System-Fachkräfte aus dem Regierungsbezirk Münster mit Dr. Petra Kostas-Hartmann. Foto: Bezirksregierung Münster
Für Orlishausen kam der Impuls, sich gegen Extremismus an Schulen zu engagieren, aus der persönlichen Erfahrung. Er war vor einigen Jahren als Geschichtslehrer in Wuppertal tätig, als dort die sogenannte „Scharia Polizei“ um den Salafistenprediger Pierre Vogel Anhänger auch auf Schulhöfen fand. „Wenn es um Verschwörungstheorien geht, sind klassische Maßnahmen aus dem Schulbetrieb selten erfolgreich. Mit Sanktionen, guten Argumenten oder auch einer Unterrichtsreihe zum Thema Demokratieförderung kommt man bei solchen komplexen Problemen nicht unbedingt weiter.“ Wichtig sei es, den Kontakt zu Schülerinnen und Schülern zu halten – auch wenn diese radikalen Weltbildern anhängen. „Ziel von Extremisten ist es, dass sich ihre Anhänger von der gewohnten Umgebung distanzieren. Deshalb gilt es zu verhindern, dass Täterinnen und Täter weiter abdriften“, sagt Orlishausen.

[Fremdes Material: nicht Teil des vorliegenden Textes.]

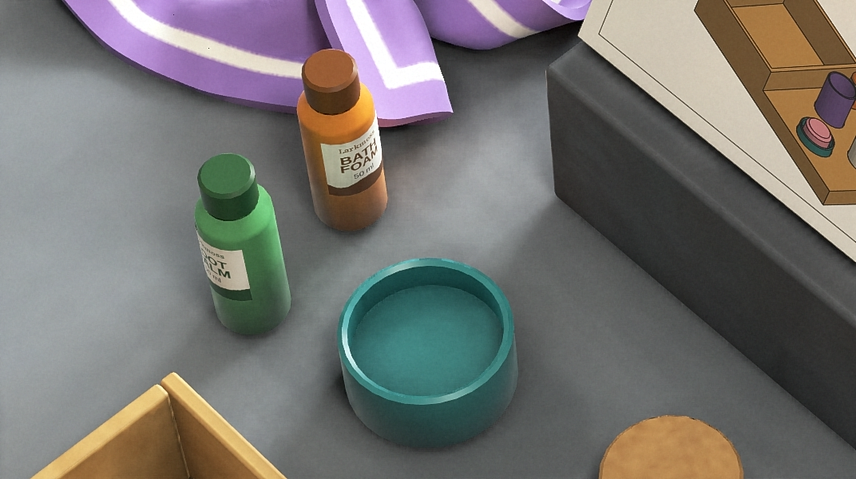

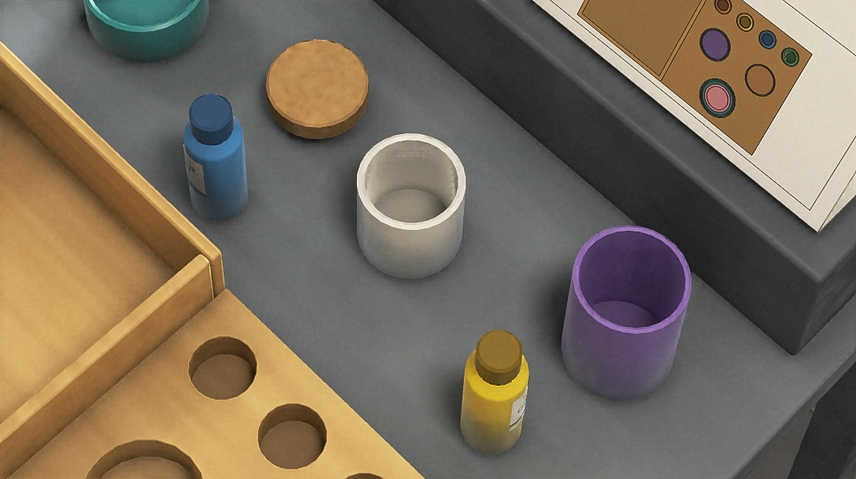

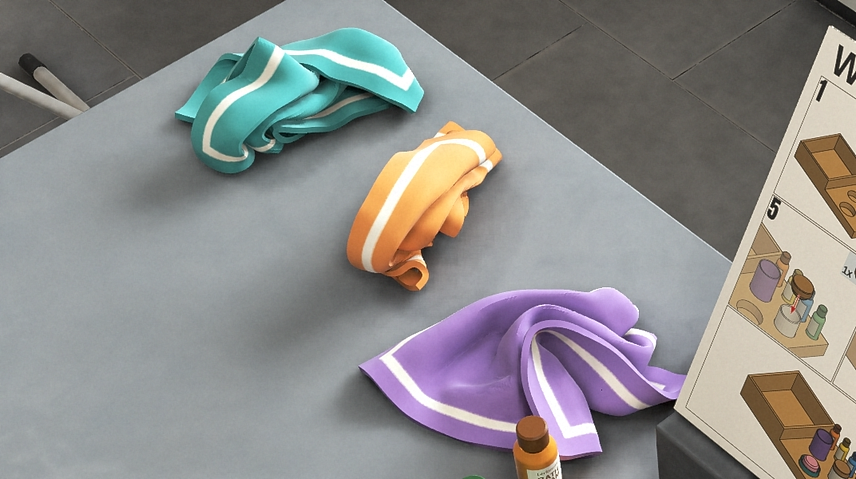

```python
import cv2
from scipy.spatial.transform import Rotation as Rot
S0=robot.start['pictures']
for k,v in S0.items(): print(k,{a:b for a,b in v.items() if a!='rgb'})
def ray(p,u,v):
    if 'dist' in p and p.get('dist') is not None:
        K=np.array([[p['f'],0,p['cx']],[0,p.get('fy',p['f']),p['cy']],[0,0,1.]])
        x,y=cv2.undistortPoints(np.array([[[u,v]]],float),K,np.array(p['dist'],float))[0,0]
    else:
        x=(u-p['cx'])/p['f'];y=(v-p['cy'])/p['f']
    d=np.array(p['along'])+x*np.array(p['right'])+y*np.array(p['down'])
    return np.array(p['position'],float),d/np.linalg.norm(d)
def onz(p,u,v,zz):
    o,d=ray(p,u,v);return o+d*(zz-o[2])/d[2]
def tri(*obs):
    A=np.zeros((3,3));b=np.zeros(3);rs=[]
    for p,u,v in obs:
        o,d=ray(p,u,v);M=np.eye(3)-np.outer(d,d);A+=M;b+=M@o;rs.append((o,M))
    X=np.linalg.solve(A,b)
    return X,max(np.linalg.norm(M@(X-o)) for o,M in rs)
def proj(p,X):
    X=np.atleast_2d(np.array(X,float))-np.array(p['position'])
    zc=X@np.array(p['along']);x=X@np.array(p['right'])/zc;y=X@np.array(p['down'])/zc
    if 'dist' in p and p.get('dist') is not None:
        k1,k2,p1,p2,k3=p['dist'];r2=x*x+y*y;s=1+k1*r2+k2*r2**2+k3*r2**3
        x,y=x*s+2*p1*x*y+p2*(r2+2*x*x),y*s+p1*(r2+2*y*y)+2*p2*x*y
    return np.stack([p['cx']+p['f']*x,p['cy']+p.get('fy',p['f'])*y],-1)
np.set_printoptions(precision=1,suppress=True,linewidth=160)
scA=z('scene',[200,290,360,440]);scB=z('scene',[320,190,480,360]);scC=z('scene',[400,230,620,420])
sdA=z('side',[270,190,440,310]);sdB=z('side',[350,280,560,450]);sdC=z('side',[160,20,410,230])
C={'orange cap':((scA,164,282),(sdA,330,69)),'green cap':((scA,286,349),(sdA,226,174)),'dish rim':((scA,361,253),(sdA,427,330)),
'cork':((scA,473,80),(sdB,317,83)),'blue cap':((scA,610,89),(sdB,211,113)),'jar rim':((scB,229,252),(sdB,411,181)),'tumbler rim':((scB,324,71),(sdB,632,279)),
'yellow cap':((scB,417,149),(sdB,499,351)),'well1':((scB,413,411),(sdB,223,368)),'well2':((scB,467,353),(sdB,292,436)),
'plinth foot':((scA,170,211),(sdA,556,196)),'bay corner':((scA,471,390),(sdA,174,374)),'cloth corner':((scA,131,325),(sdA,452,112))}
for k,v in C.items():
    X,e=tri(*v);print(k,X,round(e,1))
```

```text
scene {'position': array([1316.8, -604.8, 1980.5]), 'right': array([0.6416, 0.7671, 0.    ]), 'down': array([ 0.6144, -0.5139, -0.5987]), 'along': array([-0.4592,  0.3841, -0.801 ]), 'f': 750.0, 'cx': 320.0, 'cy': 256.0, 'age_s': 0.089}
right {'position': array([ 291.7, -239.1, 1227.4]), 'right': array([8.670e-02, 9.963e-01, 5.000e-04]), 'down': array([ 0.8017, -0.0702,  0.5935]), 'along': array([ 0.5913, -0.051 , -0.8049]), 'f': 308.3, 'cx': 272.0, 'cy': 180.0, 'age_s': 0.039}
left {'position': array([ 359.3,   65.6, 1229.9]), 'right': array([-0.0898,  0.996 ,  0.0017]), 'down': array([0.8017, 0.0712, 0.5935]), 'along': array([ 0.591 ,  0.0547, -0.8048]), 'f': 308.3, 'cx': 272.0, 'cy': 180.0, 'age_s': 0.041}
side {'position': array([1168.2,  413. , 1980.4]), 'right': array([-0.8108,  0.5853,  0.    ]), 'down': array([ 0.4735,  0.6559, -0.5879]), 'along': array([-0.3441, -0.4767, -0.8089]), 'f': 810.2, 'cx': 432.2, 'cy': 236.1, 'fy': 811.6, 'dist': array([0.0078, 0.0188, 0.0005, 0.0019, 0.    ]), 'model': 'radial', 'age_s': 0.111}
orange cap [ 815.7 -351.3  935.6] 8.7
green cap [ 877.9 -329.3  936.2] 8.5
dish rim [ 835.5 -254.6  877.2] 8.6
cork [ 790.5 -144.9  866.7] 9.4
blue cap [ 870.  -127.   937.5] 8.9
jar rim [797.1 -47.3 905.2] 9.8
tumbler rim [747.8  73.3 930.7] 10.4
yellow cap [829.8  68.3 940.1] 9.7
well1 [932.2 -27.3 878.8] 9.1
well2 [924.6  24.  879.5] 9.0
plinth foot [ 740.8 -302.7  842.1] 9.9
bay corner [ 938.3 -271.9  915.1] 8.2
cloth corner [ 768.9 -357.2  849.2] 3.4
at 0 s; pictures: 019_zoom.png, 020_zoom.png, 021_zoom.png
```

Fokus auf emotionale Bedürfnisse
Hinter dem Glauben an Verschwörungsmythen und extreme Weltbilder stehen häufig emotionale Bedürfnisse. „Es geht um Identitäten“, sagt Dr. Petra Kortas-Hartmann. Sie ist als Fachbeauftragte für Schulpsychologie in der Bezirksregierung Münster für die SystEx-Fachkräfte im Regierungsbezirk zuständig. Orlishausen beschreibt ein Beispiel aus dem Schulalltag: „Es gibt Jugendliche, die ein Bedürfnis nach Autorität und Hierarchien haben. Sie benötigen dann ein anderes identitätsstiftendes Umfeld, um dies zu befriedigen. Das könnte zum Beispiel in einem verantwortungsvollen Ehrenamt bei der Freiwilligen Feuerwehr passieren.“
Dieser Beitrag ist in Heft 2/2025 des WESTFALENSPIEGEL erschienen. Möchten Sie mehr lesen? Gerne senden wir Ihnen zwei kostenlose Ausgaben unseres Magazins zu. Hier geht es zum Schnupperabo.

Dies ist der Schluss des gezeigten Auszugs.